Simplistic view. You don’t have to sacrifice everything if you switch to more sustainable options. For example, if every car had an electric engine, we’d save >50% of transportation energy, just because an electric engine turns electricity into movement way more efficiently (>85%) than an ICE with a max efficiency of <40%.
Sure, there are other challenges, but it’s too simple to say that anything else but nuclear is worth it.
Irrelevant. Who cares how much energy is being saved by an electric engine when the energy provided by nuclear energy means that relatively minuscule savings like 50% would not be appreciable in any way? The only way that percentages such as those you describe would even matter is when the energy substrate is either in shortage or pollutive, or if the infrastructure isn't scaled. When the energy is beyond plentiful, why quibble over engine efficiency other than from a personal cost standpoint?

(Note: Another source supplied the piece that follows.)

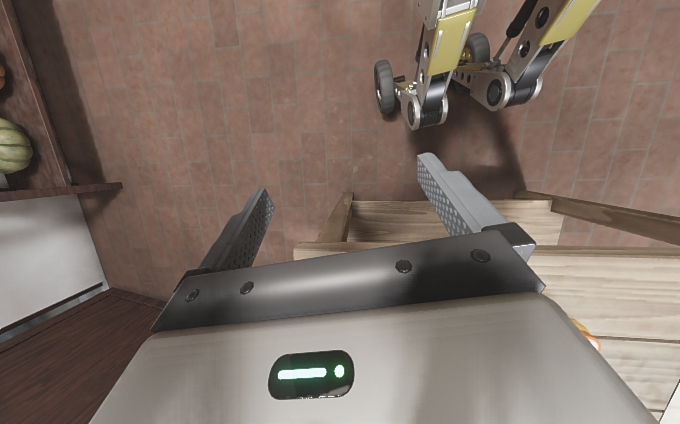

> but it’s too simple to say that anything else but nuclear is worth it.
Nonsense. You call my argument "simplistic", but all you've done is point out how great you think electric engines are, as if that says anything at all about nuclear energy or the philosophy behind its opponents.
Because nuclear energy has risks that solar and wind don’t have. And nuclear does pollute a lot more. If we plaster the world with nuclear reactors, risk and pollution goes up. You dismiss these two factors as completely irrelevant. Energy efficiency is important, because it helps to reduce both.
> Because nuclear energy has risks that solar and wind don’t have.
Everything has risk. Solar panels can fall and kill you. Wind turbines kill birds.
> And nuclear does pollute a lot more.
Oh really. Tell me more.
> If we plaster the world with nuclear reactors, risk and pollution goes up.
What pollution? What about CO2?
> You dismiss these two factors as completely irrelevant.
That's because it is irrelevant.
What you were doing is applying a benefit of a technology to a situation where it's anything but impressive. In the most logically extreme circumstance, imagine if humanity achieved unlimited power; why would anyone care at that point whether their electric engine was even 200% more efficient than an internal combustion engine? Without something to make the efficiency meaningful, such as energy shortage or personal cost, it wouldn't matter. What you appear to be saying is that electric engines running on wind and solar can replace nuclear as if they can as easily scale and be as affordable, neither of which are true because they can't produce electrical energy 24/7/365 the way nuclear energy can.
Since you brought up pollution, you should be more specific about what that pollution is. Every form of energy has potential for pollution, and the pollution from fossil fuel is entirely different from what might be considered pollution from nuclear. The nuanced view is to weigh the pros and cons of each form of energy and evaluate the acceptable level of risk. The simplistic view is to state that pollution is bad and call it a day. Nowhere did I say that pollution doesn't matter, but apparently you have that perception for some reason.
> What you also seem to ignore is the scale of risk.
This is a description of what you have been saying, not what I've been saying.
> Nuclear has tail event risks (Fukushima, mass pollution)
I challenge you to go look up exactly how many people died or got cancer as a result of Fukushima. The amount of damage to human life from all of the nuclear disasters that have happened combined doesn't come close to the amount of damage caused by fossil fuels.
> Unlimited energy with zero risks and pollution, I would totally agree.
If it takes a completely hypothetical scenario with completely unrealistic expectations, that's incredibly childish. Zero risks? Are you kidding? That's what it takes for you to agree? Incredible.
> More risks: unstable countries using waste to build nuclear weapons.
You could say that since coal power involves emission of quicksilver and nuclear the emission of plutonium, both of which are scarily poisonous and both of which can be filtered out and their emissions kept almost to zero, coal and nuclear are equivalent. But that ignores how different the poisons are. Scarily doesn't equal scarily.
And where you get that energy in the first place ? You still need to produce it and get it into the car.
You're not saving "50% energy" if you're not generating that energy efficiently in the first place. And nuclear is best way to have consistent stream of it without massive storage facilities that renewables would require
Sure, there are other challenges, but it’s too simple to say that anything else but nuclear is worth it.